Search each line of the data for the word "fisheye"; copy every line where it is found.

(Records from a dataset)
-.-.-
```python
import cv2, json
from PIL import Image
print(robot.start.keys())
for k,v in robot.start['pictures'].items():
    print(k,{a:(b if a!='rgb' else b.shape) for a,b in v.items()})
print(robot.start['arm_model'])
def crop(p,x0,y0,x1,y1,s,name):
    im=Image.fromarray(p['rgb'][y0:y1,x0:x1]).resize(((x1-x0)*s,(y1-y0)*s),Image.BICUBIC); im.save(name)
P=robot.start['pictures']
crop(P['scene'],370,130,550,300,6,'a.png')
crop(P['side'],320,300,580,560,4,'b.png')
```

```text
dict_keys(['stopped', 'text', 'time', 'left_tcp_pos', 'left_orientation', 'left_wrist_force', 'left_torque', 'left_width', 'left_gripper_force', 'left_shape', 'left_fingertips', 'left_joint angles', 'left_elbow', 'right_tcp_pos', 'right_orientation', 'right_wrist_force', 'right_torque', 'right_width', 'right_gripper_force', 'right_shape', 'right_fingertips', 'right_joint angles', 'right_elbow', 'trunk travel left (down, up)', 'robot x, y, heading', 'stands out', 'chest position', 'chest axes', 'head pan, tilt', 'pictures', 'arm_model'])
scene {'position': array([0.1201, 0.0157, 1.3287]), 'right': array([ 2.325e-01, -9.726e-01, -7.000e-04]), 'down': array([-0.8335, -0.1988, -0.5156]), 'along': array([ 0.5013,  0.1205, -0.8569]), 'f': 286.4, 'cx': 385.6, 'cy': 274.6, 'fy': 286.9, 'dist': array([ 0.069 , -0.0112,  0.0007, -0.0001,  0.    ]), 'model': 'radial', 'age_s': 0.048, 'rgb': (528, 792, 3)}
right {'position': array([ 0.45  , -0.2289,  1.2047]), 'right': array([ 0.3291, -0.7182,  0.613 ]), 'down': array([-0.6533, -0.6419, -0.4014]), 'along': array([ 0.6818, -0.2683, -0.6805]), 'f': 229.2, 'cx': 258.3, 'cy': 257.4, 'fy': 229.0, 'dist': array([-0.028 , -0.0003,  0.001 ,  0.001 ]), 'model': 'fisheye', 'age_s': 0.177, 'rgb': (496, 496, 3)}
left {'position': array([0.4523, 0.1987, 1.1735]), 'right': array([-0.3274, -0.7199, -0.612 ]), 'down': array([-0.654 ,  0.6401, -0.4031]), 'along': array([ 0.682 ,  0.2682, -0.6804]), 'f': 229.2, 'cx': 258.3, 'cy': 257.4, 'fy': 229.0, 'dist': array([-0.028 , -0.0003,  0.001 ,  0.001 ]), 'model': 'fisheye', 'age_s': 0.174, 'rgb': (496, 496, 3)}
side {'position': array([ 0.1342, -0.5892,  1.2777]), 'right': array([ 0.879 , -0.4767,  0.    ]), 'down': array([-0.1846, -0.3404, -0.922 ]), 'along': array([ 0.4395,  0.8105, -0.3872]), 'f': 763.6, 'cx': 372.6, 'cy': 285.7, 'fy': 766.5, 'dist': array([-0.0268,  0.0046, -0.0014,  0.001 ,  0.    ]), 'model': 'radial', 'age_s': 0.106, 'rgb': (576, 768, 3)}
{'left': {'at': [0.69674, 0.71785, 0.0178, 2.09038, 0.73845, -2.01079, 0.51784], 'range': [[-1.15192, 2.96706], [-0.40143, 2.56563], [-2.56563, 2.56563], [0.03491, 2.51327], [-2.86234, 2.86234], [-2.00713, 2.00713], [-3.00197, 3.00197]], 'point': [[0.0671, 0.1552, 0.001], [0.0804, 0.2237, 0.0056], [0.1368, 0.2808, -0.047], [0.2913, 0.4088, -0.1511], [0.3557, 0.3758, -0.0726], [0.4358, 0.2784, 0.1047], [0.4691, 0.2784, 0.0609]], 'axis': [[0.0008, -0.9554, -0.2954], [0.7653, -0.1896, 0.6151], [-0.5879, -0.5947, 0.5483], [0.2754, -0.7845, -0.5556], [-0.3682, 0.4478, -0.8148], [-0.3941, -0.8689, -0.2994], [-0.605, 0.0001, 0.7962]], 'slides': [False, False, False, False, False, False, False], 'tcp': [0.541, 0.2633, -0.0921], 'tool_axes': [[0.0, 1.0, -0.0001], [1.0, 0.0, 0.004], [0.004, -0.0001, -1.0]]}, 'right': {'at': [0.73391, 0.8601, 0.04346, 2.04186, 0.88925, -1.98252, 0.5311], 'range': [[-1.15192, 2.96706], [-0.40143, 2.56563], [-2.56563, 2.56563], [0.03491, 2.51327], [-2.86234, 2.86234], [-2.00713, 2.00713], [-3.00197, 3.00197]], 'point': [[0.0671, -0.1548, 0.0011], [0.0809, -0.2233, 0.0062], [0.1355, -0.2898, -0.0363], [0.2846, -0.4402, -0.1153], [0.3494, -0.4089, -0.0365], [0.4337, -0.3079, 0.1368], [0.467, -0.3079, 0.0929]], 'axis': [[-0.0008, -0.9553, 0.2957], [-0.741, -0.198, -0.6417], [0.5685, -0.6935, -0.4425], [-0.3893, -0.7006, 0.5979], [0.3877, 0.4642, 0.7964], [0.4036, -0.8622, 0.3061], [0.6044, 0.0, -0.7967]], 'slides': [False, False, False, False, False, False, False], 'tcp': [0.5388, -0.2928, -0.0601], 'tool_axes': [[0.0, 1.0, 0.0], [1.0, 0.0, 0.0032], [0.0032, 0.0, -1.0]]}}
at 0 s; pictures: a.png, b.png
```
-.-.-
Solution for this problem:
right {'position': array([ 0.45  , -0.2289,  1.2047]), 'right': array([ 0.3291, -0.7182,  0.613 ]), 'down': array([-0.6533, -0.6419, -0.4014]), 'along': array([ 0.6818, -0.2683, -0.6805]), 'f': 229.2, 'cx': 258.3, 'cy': 257.4, 'fy': 229.0, 'dist': array([-0.028 , -0.0003,  0.001 ,  0.001 ]), 'model': 'fisheye', 'age_s': 0.177, 'rgb': (496, 496, 3)}
left {'position': array([0.4523, 0.1987, 1.1735]), 'right': array([-0.3274, -0.7199, -0.612 ]), 'down': array([-0.654 ,  0.6401, -0.4031]), 'along': array([ 0.682 ,  0.2682, -0.6804]), 'f': 229.2, 'cx': 258.3, 'cy': 257.4, 'fy': 229.0, 'dist': array([-0.028 , -0.0003,  0.001 ,  0.001 ]), 'model': 'fisheye', 'age_s': 0.174, 'rgb': (496, 496, 3)}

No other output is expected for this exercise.